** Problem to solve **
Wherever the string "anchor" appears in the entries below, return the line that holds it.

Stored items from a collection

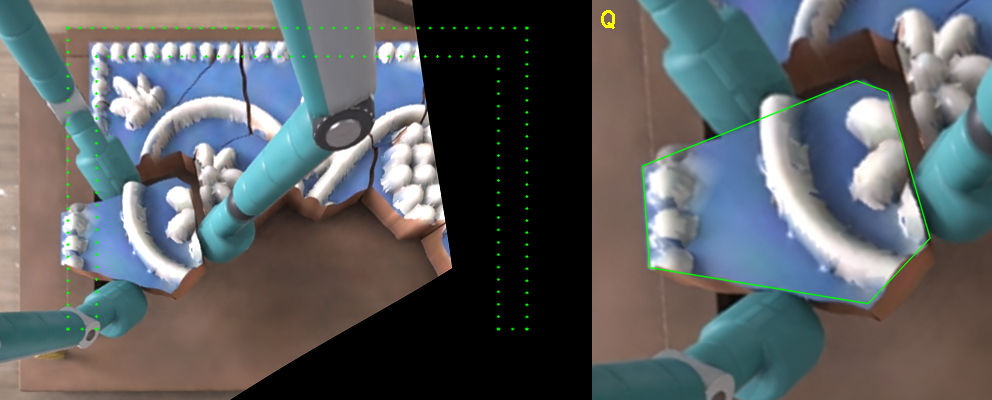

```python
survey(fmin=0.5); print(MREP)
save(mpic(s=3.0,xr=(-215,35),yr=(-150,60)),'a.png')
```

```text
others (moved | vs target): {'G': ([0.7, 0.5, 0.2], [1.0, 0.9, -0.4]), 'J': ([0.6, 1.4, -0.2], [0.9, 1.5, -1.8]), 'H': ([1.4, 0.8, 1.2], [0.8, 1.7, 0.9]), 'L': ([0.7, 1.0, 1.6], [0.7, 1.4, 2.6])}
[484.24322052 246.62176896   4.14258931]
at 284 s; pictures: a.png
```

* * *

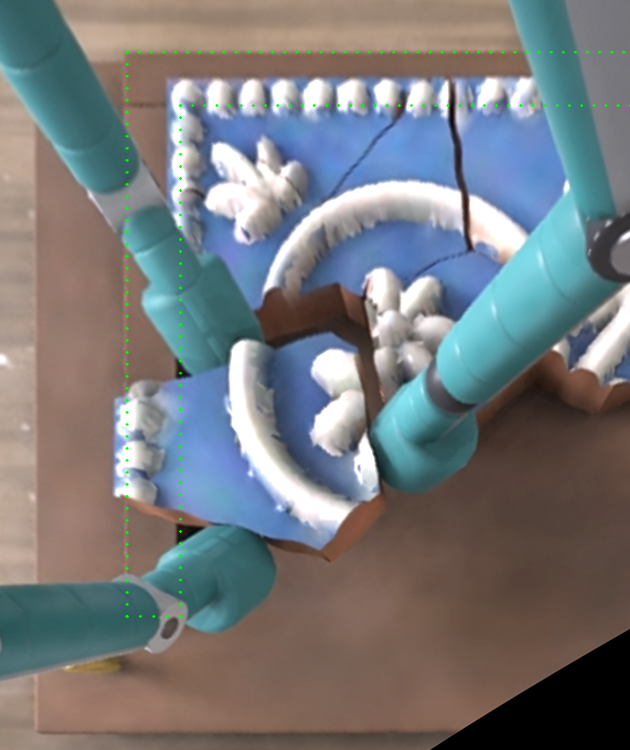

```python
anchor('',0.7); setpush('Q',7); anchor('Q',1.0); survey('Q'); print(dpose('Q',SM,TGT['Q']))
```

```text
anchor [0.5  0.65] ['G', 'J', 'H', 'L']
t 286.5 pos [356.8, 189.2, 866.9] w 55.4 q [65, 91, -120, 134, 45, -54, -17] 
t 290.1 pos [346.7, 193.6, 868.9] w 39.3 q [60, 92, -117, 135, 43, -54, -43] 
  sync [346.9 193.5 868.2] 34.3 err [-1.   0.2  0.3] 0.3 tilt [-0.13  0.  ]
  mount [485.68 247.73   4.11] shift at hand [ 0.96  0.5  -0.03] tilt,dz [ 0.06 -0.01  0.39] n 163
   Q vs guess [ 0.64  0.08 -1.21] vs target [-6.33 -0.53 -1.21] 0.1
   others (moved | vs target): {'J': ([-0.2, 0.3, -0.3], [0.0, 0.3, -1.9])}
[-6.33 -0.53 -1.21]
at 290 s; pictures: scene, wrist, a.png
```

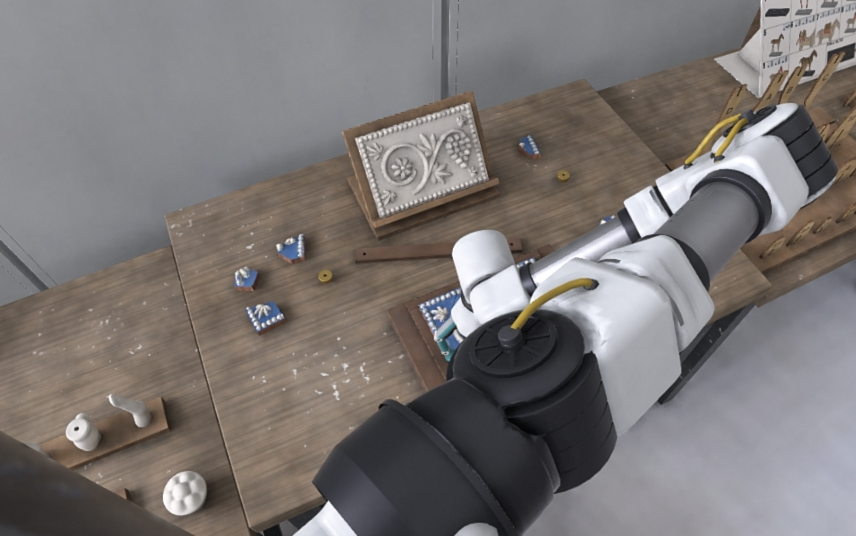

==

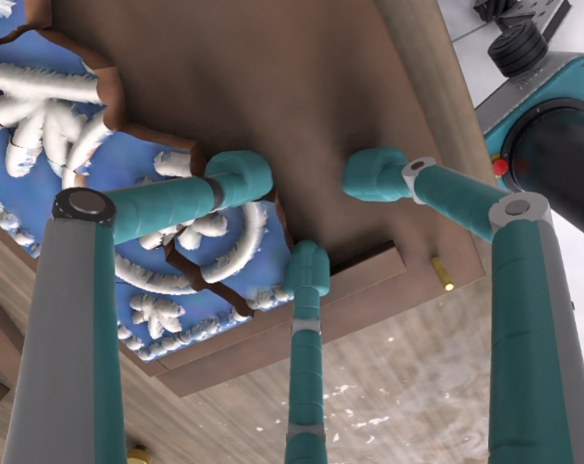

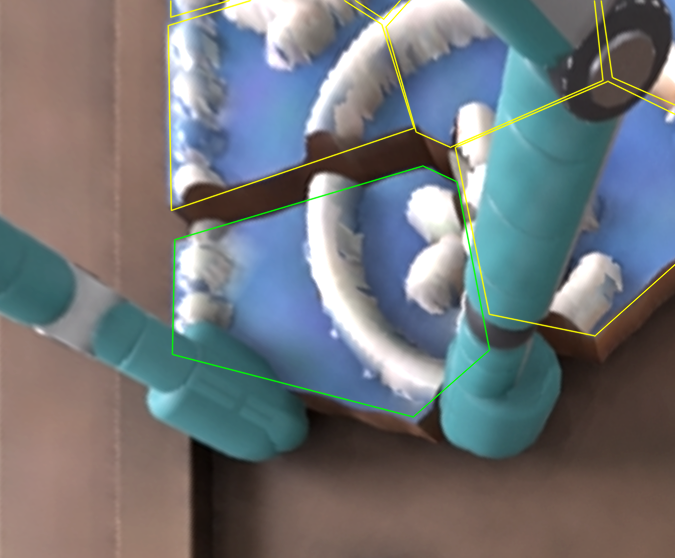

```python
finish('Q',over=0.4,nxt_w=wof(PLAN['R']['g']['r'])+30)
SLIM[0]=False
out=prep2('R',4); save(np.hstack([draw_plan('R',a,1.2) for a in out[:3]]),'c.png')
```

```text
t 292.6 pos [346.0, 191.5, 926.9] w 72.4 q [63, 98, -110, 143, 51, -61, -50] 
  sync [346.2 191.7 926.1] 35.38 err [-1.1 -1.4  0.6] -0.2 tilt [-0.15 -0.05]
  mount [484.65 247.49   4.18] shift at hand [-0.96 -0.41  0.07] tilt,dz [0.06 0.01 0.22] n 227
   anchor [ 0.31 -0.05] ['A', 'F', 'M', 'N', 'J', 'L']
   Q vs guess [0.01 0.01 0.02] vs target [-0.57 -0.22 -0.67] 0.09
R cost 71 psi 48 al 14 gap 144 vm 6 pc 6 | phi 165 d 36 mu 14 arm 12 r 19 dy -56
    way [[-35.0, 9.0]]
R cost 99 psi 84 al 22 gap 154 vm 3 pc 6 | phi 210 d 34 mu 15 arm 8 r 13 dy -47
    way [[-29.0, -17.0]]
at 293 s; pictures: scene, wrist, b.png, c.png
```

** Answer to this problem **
anchor('',0.7); setpush('Q',7); anchor('Q',1.0); survey('Q'); print(dpose('Q',SM,TGT['Q']))
anchor [0.5  0.65] ['G', 'J', 'H', 'L']
   anchor [ 0.31 -0.05] ['A', 'F', 'M', 'N', 'J', 'L']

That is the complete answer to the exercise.